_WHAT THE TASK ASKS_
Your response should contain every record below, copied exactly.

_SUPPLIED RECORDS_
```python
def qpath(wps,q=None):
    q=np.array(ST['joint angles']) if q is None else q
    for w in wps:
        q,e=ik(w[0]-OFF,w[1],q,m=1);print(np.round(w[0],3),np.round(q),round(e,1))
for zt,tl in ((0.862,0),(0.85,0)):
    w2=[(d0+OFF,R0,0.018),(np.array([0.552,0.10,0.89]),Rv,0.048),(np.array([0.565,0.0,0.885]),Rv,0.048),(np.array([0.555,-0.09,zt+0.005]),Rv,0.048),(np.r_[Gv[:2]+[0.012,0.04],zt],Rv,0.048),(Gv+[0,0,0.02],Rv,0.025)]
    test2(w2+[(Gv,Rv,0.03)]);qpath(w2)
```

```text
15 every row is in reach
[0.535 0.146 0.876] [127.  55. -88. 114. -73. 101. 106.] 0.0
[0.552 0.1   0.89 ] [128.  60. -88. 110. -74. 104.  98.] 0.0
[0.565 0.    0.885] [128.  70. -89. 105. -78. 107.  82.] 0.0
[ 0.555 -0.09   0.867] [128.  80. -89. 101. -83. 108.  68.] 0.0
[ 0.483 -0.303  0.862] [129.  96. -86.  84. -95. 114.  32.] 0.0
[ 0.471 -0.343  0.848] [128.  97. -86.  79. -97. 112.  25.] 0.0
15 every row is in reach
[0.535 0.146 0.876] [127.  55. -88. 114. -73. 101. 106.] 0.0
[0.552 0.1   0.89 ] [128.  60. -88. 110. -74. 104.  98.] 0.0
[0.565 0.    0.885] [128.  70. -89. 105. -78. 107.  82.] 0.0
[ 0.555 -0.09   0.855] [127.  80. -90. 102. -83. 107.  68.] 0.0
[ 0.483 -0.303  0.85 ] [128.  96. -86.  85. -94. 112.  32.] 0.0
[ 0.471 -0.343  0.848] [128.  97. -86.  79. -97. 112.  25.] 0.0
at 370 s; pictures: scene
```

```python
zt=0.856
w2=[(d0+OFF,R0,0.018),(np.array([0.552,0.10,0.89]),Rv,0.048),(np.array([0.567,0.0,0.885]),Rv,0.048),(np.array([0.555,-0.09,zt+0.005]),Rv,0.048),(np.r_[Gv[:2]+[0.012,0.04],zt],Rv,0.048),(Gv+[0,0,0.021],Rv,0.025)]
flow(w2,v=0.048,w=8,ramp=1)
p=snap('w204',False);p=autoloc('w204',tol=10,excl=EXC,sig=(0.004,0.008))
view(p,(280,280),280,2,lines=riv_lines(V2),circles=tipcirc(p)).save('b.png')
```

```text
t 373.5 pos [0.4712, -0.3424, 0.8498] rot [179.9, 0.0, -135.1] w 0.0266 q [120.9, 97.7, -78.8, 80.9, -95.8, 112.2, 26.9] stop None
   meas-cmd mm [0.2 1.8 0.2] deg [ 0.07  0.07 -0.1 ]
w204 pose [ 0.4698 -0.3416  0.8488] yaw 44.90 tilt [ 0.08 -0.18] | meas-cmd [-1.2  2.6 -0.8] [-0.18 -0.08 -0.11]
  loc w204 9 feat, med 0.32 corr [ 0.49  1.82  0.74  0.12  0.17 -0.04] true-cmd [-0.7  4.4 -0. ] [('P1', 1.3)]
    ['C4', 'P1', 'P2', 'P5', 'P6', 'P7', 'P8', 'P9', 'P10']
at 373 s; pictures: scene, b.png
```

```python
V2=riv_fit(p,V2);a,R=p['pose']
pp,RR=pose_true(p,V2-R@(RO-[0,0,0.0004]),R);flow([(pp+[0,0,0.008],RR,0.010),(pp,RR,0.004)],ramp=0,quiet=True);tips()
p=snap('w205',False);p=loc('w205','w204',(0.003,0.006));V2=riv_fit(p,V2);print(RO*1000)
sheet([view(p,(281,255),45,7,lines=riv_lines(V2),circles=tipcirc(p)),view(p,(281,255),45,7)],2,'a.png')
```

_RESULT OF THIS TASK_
```python
def qpath(wps,q=None):
    q=np.array(ST['joint angles']) if q is None else q
    for w in wps:
        q,e=ik(w[0]-OFF,w[1],q,m=1);print(np.round(w[0],3),np.round(q),round(e,1))
for zt,tl in ((0.862,0),(0.85,0)):
    w2=[(d0+OFF,R0,0.018),(np.array([0.552,0.10,0.89]),Rv,0.048),(np.array([0.565,0.0,0.885]),Rv,0.048),(np.array([0.555,-0.09,zt+0.005]),Rv,0.048),(np.r_[Gv[:2]+[0.012,0.04],zt],Rv,0.048),(Gv+[0,0,0.02],Rv,0.025)]
    test2(w2+[(Gv,Rv,0.03)]);qpath(w2)
```

```text
15 every row is in reach
[0.535 0.146 0.876] [127.  55. -88. 114. -73. 101. 106.] 0.0
[0.552 0.1   0.89 ] [128.  60. -88. 110. -74. 104.  98.] 0.0
[0.565 0.    0.885] [128.  70. -89. 105. -78. 107.  82.] 0.0
[ 0.555 -0.09   0.867] [128.  80. -89. 101. -83. 108.  68.] 0.0
[ 0.483 -0.303  0.862] [129.  96. -86.  84. -95. 114.  32.] 0.0
[ 0.471 -0.343  0.848] [128.  97. -86.  79. -97. 112.  25.] 0.0
15 every row is in reach
[0.535 0.146 0.876] [127.  55. -88. 114. -73. 101. 106.] 0.0
[0.552 0.1   0.89 ] [128.  60. -88. 110. -74. 104.  98.] 0.0
[0.565 0.    0.885] [128.  70. -89. 105. -78. 107.  82.] 0.0
[ 0.555 -0.09   0.855] [127.  80. -90. 102. -83. 107.  68.] 0.0
[ 0.483 -0.303  0.85 ] [128.  96. -86.  85. -94. 112.  32.] 0.0
[ 0.471 -0.343  0.848] [128.  97. -86.  79. -97. 112.  25.] 0.0
at 370 s; pictures: scene
```

```python
zt=0.856
w2=[(d0+OFF,R0,0.018),(np.array([0.552,0.10,0.89]),Rv,0.048),(np.array([0.567,0.0,0.885]),Rv,0.048),(np.array([0.555,-0.09,zt+0.005]),Rv,0.048),(np.r_[Gv[:2]+[0.012,0.04],zt],Rv,0.048),(Gv+[0,0,0.021],Rv,0.025)]
flow(w2,v=0.048,w=8,ramp=1)
p=snap('w204',False);p=autoloc('w204',tol=10,excl=EXC,sig=(0.004,0.008))
view(p,(280,280),280,2,lines=riv_lines(V2),circles=tipcirc(p)).save('b.png')
```

```text
t 373.5 pos [0.4712, -0.3424, 0.8498] rot [179.9, 0.0, -135.1] w 0.0266 q [120.9, 97.7, -78.8, 80.9, -95.8, 112.2, 26.9] stop None
   meas-cmd mm [0.2 1.8 0.2] deg [ 0.07  0.07 -0.1 ]
w204 pose [ 0.4698 -0.3416  0.8488] yaw 44.90 tilt [ 0.08 -0.18] | meas-cmd [-1.2  2.6 -0.8] [-0.18 -0.08 -0.11]
  loc w204 9 feat, med 0.32 corr [ 0.49  1.82  0.74  0.12  0.17 -0.04] true-cmd [-0.7  4.4 -0. ] [('P1', 1.3)]
    ['C4', 'P1', 'P2', 'P5', 'P6', 'P7', 'P8', 'P9', 'P10']
at 373 s; pictures: scene, b.png
```

```python
V2=riv_fit(p,V2);a,R=p['pose']
pp,RR=pose_true(p,V2-R@(RO-[0,0,0.0004]),R);flow([(pp+[0,0,0.008],RR,0.010),(pp,RR,0.004)],ramp=0,quiet=True);tips()
p=snap('w205',False);p=loc('w205','w204',(0.003,0.006));V2=riv_fit(p,V2);print(RO*1000)
sheet([view(p,(281,255),45,7,lines=riv_lines(V2),circles=tipcirc(p)),view(p,(281,255),45,7)],2,'a.png')
```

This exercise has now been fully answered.